居然已經十一點多了。燦燦,你在的時候,我都是九點和你一起入睡。
你看,你離開我才幾天而已,我就開始無規律了。
十一點多了。燦燦。你的硯台睡了,你的毛筆睡了,你的古箏睡了。那麽,燦燦你呢?你肯定也睡了吧。你睡在文成某個鄉村夏夜的溫柔裏。夢中有什麽呢?是窗外雀躍不歇的蛙聲,是樹間此起彼伏的蛐蛐聲?我想,你在夢中肯定很忙碌。是啊,你的舅舅帶你去遊泳了,你的外婆帶你去河邊散步了,你的奶奶帶你去超市買東西了。燦燦啊,燦燦,那麽多親人的愛圍著你,繞著你,你有沒有時間想起我呢?
我有時間想你了,燦燦。大把大把的時間在想你,看到毛氈想起你,看到宣紙想起你,甚至今天手劃過古箏琴弦那一串串的“叮叮咚咚”也說想你了。
你看,我是不是很沒用。我以為你不在的時候,我就是放假了。我可以盡情看書,可以盡情寫文章。可是,我看著看著就會看到你用過的本子橫在我的視線裏。我寫著寫著就會看到你撕開的小餅幹袋躺在我的電腦旁。於是,我翻開本子,一字一句,一字一句都是你稚拙的語言。於是,我拿出小餅幹,一塊一塊,一塊一塊都是你的笑臉。

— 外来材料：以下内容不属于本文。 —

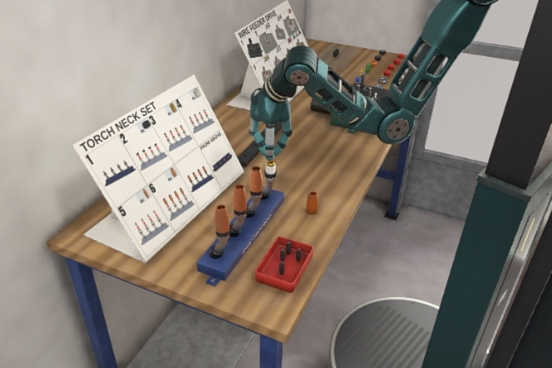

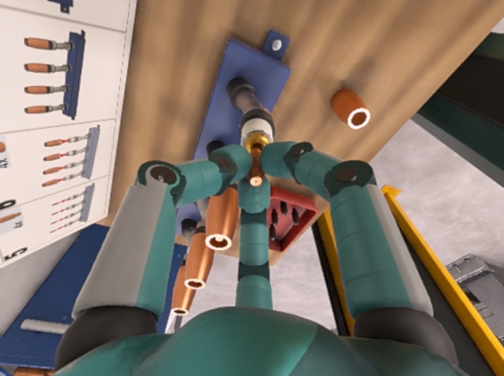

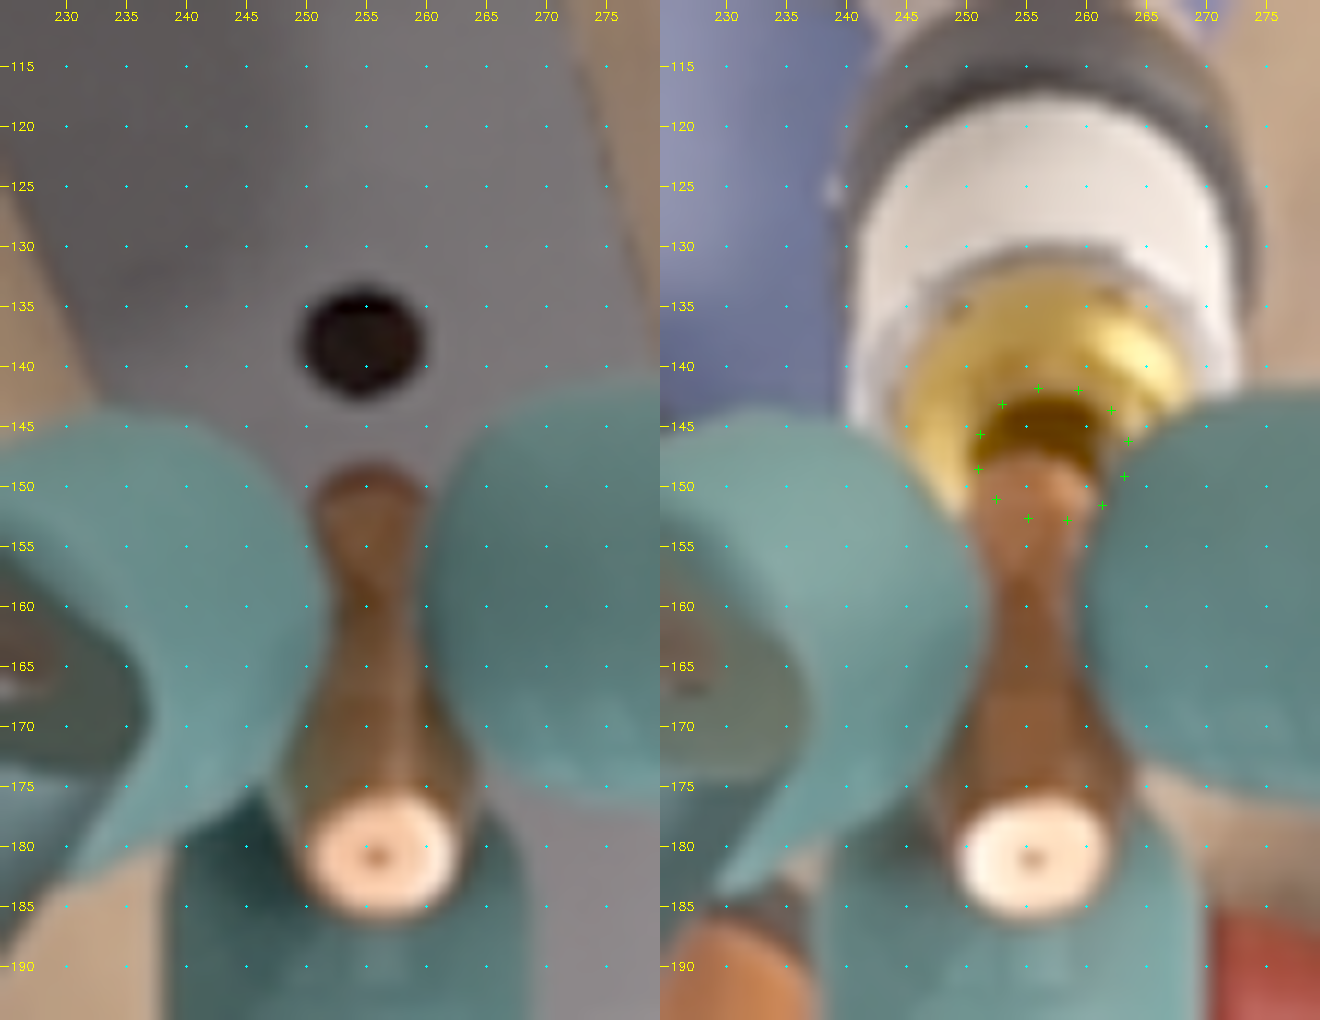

燦燦,我們的房子很小很小。可是,少了你。我覺得一下子變得很大很大。我從這個房間踱步到那個房間,我再從那個房間踱步到這個房間。寂寞的足音無法丈量我想你的邊沿,它把小小的房子撐到很大很大,像一個吹爆要破裂的氣球。我拽著氣球的線,懸浮在空中,我聽到你的小書包在說好寂寞啊,我聽到你的鉛筆在說好寂寞啊,我還聽到你的小鞋子、小襪子、小褲子都跟著我漂浮起來了,大家一起憂傷地說:“好寂寞啊!”
燦燦,如果你看到這裏你肯定會笑,歪著你的小腦袋說:“啊?啊?襪子,褲子怎麽會說話呢?”